Богачи никогда не приглашали меня в свои роскошные особняки, да и сам я, по правде, не проявлял к ним особого интереса. В Чили продажа особняков с молотка стала чем-то вроде национального спорта. Раз в неделю на эти вошедшие у нас в обычай распродажи стекаются толпы людей. У каждого особняка своя судьба. Приходит час, и тому, кто даст больше, достаются те самые чугунные решетки, что преграждали путь мне и всей этой толпе – а я ее неотделимая часть, – и вслед за оградой к новым хозяевам попадают кресла, распятия Христа, старинные портреты, посуда, столовое серебро и даже простыни, на которых зачалась не одна праздная жизнь. Чилийцы любят посмотреть, потолковать, потрогать. А вот таких, чтобы купить, – маловато. Дом рушат, вернее, распродают по частям: покупатели уносят его глаза – окна, его чрево, его внутренности – лестницы, его этажи – ноги, и под конец в дело идут даже пальмы.
В Европе все по-другому, в Европе стараются сохранить дома былых времен. Порой мы встречаем портреты их бывших владельцев – герцогов и герцогинь. Лишь немногим художникам посчастливилось лицезреть герцогинь нагишом, зато теперь мы ценим по достоинству не только саму живопись, но и соблазнительные изгибы женского тела. Мы можем подсмотреть тайну, преступления инквизиторов, разглядеть парики среди этих стен в коврах, что вобрали в себя, подобно разбухшим архивам, столько разговоров и признаний, которые будут прослушаны в электронных кабинках будущего.
Меня пригласили в Румынию, и я поехал к ней на свидание. Писатели привезли меня в свой дом отдыха, стоящий в одном из прекрасных лесов Трансильвании. Прежде это был дворец Кароля II, того сумасброда, о чьих скандальных для королевского рода похождениях говорили везде и всюду. Теперь дворец с прекрасной мебелью и мраморными ваннами был отдан мысли и поэзии Румынии. Я хорошо выспался в постели ее величества королевы румынской, и мы поехали осматривать другие аристократические замки, превращенные в музеи и дома отдыха. Вместе со мной были поэты Жебеляну, Бенюк и Раду Боуряну. Зеленым утром под глубокой тенью елей королевских парков мы громко хохотали, пели нестройными голосами и выкрикивали стихи на разных языках. Румынские поэты, которым пришлось испытать тяжкие страдания под долгим игом монархо-фашистских режимов, самые мужественные и самые веселые поэты в мире.

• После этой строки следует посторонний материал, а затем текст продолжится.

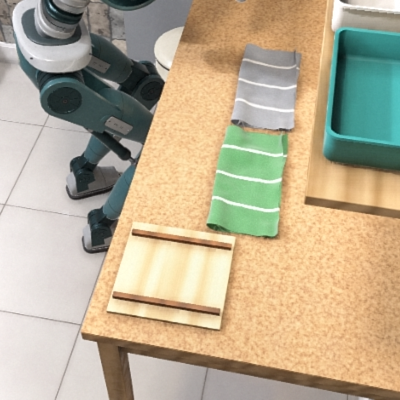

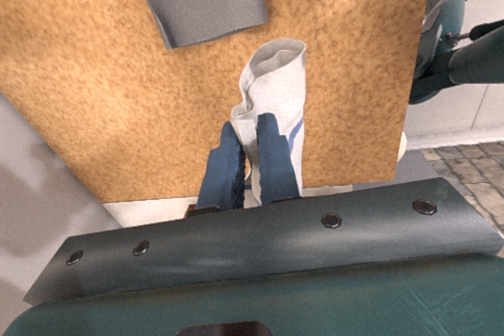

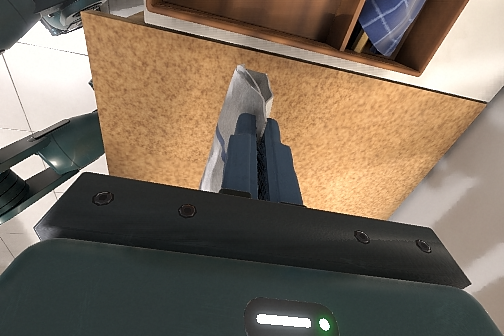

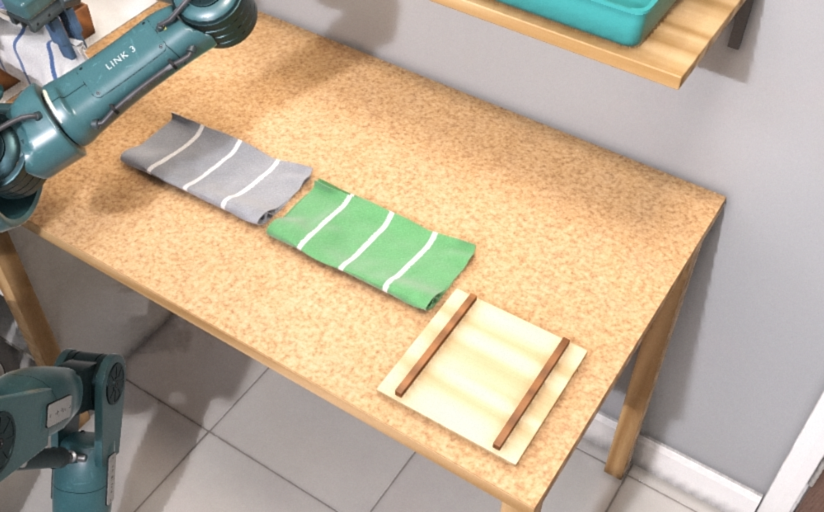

Для меня была настоящим откровением встреча с этими трубадурами, такими румынскими, как певчие птицы их лесов, такими решительными в своем патриотизме, такими стойкими в своей революционности и хмельно влюбленными в жизнь. Мало где мне случалось найти за короткий срок так много друзей.
Румынским поэтам очень понравился мой рассказ о том, как я познакомился с другим аристократическим дворцом в самый разгар гражданской войны в Испании. Это был дворец Лириа в Мадриде. Пока Франко, продвигаясь вперед вместе с итальянцами и марроканцами с черными фашистскими свастиками, убивал во имя «святого дела» своих соотечественников, милисиано заняли этот дворец, который я столько раз видел, проходя по Аргуэльесу в 1934 и в 1935 годах. Из окна автобуса я почтительно смотрел на дворец, но отнюдь не из-за вассальской преданности новым герцогам Альба, которые уже не могли повелевать мною, американским поэтом-полуварваром, просто меня приводили в волнение его величественные саркофаги – белые и безмолвные.
Когда началась война, герцог остался в Англии, потому что его подлинная фамилия – Бервик. Он остался там со своими лучшими картинами и драгоценностями. Припомнив этот герцогский побег, я рассказал румынским друзьям, что после освобождения Китая последний отпрыск Конфуция, наживший состояние на храме и костях усопшего философа, отбыл на Формозу,[201]
прихватив с собой картины, столовое белье, посуду и, разумеется, священные кости великого предка. Должно быть, он живет там припеваючи, взимая входную плату за осмотр великих реликвий.В те дни из Испании во все концы света неслись устрашающие вести: «Исторический дворец герцога Альбы, разграбленный красными», «Ужасающая картина разрушения», «Спасем историческое сокровище».
Немецкие самолеты уже сбросили первые бомбы на Мадрид.